A cerca de 20 minutos de carro de Playa Blanca, encontra-se  uma reserva natural com várias praias entre as quais a famosa Playa del Papagayo, com águas cristalinas, areia fina e um cenário idílico. Para entrar nesta zona protegida temos que pagar 3€, e a estrada é de terra, mas possível de atravessar mesmo sem um carro todo terreno. Por perto, existem alguns bares de praia ou como ali lhe chamam, los “Chiringuitos”.

Dia 3 – Nazaret e Arrecife

Nazaret, Museu Lagomar – a casa do famoso ator Omar Shariff. Conta-se que a apostou num jogo de cartas que infelizmente perdeu, e nunca mais voltou para Lanzarote.
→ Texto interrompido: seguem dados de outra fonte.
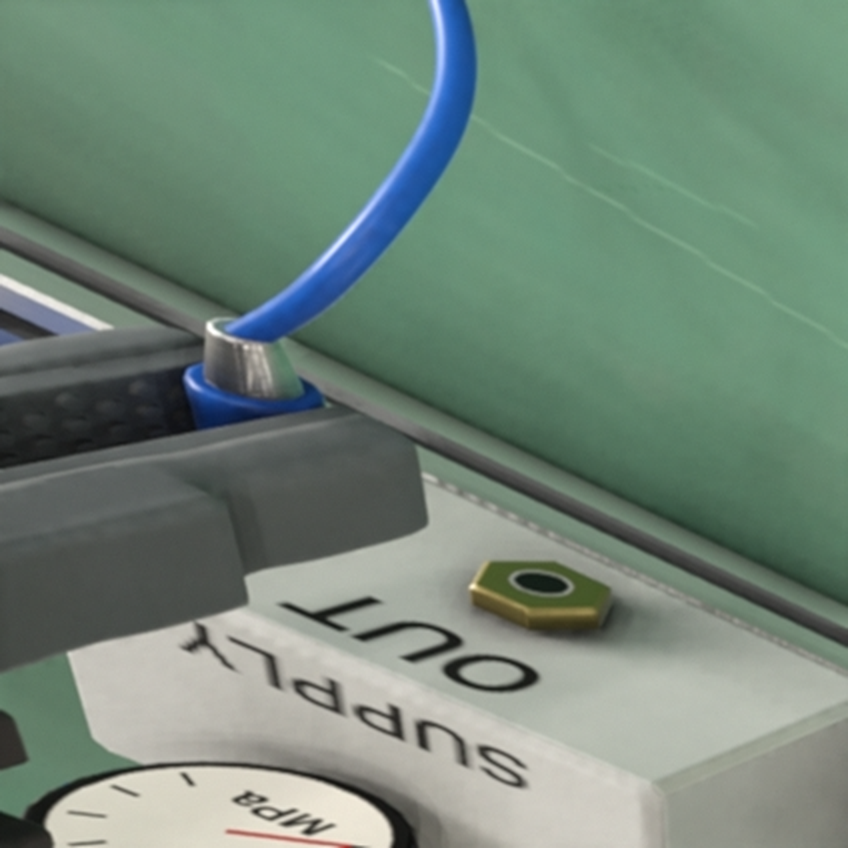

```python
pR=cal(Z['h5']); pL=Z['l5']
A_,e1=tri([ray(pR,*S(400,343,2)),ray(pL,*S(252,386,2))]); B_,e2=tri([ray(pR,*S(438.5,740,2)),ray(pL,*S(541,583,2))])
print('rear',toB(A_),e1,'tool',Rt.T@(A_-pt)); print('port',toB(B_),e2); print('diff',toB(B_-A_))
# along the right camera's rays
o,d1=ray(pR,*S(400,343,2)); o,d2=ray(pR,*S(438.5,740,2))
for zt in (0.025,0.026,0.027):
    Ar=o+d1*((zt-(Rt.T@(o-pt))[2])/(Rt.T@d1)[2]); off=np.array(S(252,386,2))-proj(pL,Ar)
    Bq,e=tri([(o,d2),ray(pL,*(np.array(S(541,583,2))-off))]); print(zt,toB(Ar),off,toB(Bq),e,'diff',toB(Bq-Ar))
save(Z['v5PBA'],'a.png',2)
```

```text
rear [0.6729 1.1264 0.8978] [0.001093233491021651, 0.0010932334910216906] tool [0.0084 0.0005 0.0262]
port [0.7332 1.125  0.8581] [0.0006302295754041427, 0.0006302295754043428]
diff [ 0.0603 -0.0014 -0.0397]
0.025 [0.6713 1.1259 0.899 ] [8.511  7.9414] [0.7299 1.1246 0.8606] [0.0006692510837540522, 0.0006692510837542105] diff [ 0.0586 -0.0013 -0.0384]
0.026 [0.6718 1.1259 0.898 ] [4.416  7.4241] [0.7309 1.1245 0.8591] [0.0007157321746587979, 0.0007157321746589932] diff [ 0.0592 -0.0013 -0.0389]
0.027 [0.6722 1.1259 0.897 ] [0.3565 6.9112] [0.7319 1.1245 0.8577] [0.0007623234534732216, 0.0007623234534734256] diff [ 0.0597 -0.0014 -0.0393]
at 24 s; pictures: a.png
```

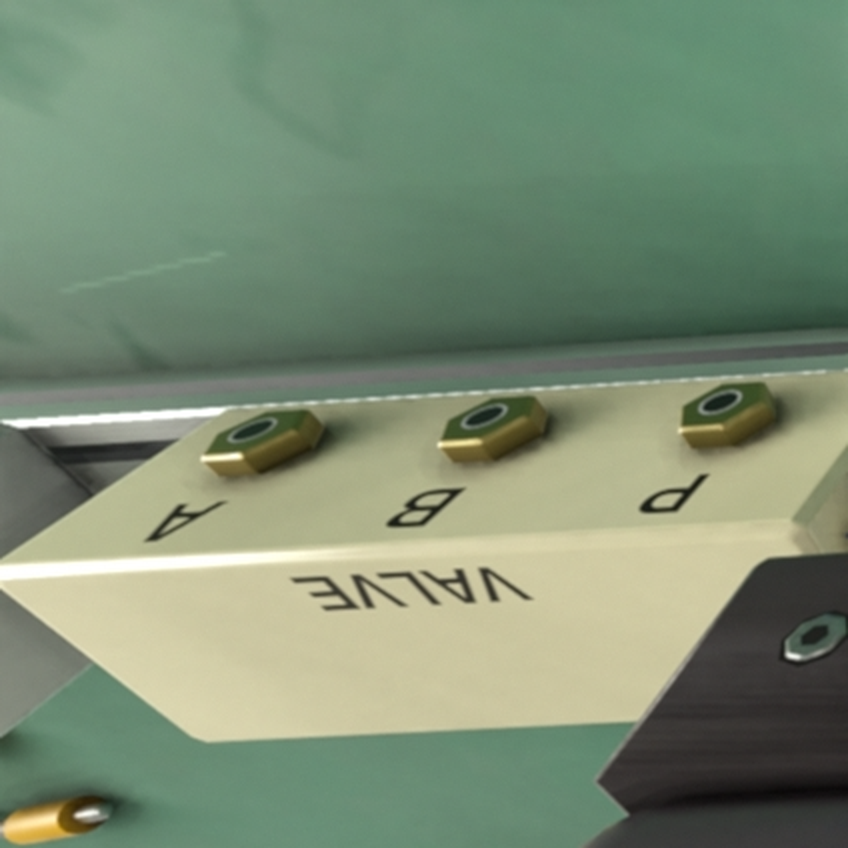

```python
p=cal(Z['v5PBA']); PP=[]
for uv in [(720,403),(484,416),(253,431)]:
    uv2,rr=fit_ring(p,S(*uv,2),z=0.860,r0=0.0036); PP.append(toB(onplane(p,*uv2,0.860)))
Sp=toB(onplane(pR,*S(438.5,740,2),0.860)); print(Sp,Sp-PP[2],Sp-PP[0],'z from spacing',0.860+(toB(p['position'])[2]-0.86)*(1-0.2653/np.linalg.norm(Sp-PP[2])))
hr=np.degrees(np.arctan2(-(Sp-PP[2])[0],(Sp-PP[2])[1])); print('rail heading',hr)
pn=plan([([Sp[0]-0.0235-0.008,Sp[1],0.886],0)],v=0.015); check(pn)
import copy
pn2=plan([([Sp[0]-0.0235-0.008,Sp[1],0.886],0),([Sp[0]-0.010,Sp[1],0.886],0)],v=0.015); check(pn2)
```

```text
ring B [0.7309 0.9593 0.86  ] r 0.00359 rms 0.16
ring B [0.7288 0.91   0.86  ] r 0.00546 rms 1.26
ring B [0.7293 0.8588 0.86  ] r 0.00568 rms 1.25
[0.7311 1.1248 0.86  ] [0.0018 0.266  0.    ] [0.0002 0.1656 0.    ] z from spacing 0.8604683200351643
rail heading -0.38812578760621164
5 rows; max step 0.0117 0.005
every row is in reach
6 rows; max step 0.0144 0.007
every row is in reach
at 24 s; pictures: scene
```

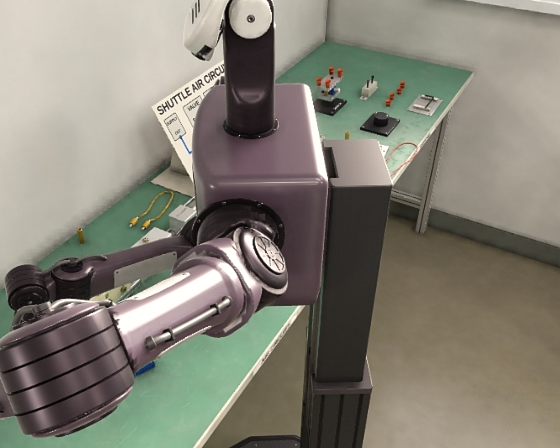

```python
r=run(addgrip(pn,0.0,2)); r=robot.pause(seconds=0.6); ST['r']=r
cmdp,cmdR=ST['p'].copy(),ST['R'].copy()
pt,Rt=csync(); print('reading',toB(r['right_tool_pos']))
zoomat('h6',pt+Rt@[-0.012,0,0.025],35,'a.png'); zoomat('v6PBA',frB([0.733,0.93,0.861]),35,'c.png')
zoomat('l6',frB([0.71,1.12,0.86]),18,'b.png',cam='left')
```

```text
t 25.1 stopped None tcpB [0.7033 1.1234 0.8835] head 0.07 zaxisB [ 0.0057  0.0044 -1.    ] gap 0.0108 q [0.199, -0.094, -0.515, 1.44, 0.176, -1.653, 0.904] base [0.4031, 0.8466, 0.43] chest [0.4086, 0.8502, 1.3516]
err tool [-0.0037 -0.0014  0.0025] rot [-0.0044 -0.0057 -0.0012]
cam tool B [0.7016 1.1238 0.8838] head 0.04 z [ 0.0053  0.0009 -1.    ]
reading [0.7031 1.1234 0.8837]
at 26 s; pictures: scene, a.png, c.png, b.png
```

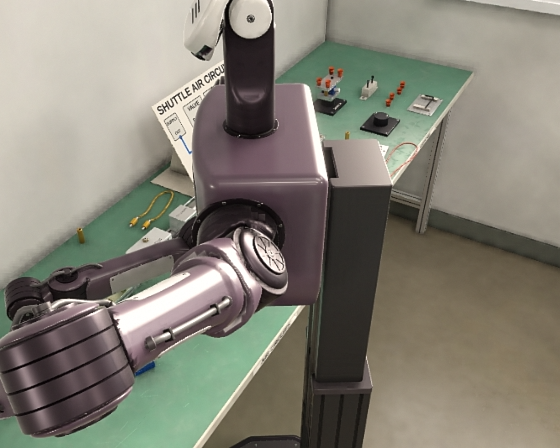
Foi construída no coração de uma pedreira vulcânica, seguindo as formas da lava, deixando a rocha visível no interior. É repleta de recantos, grutas, bares, tem escadas sobre a água, portas de ferro e esculturas enormes, além de uma abundância de plantas verdes que parecem brotar da rocha. Imagino que deve ter sido palco de festas bem” loucas”. Alguns detalhes fizeram-me lembrar a Casa de Dali na Costa Brava.

Arrecife não é particularmente bonita, mas tem zonas interessantes como El Charco de San Gines. Ali existe um grande lago com barquinhos de pescadores e vários restaurantes ao redor, onde apetece demorar, numa tarde de tapas e cerveja. Tem uma zona mais antiga com as típicas ruas pedonais, rumo à praia, e comércio.

Papas arrugadas com mojo canário

Onde ficamos?

Barceló Teguise Beach . Gostamos muito da localização junto às praias da Costa Teguise, da decoração leve mas sofisticada, da simpatia dos funcionários, e dos diversos recantos à volta da piscina.

Como lá chegar?

De momento, não existem voos diretos desde a Madeira, mas fizemos 2 voos curtos e seguidos,

na ida: Funchal- Tenerife – Lanzarote

e no regresso: Lanzarote – Gran Canária – Funchal

O que ficou por ver? Muita coisa… entre as quais a vizinha ilha Graciosa, Fuerteventura, La Geria e uma visita à Casa José Saramago em Tias, mas julgo que se deve deixar sempre algo de novo para ver, na próxima visita a Lanzarote ;).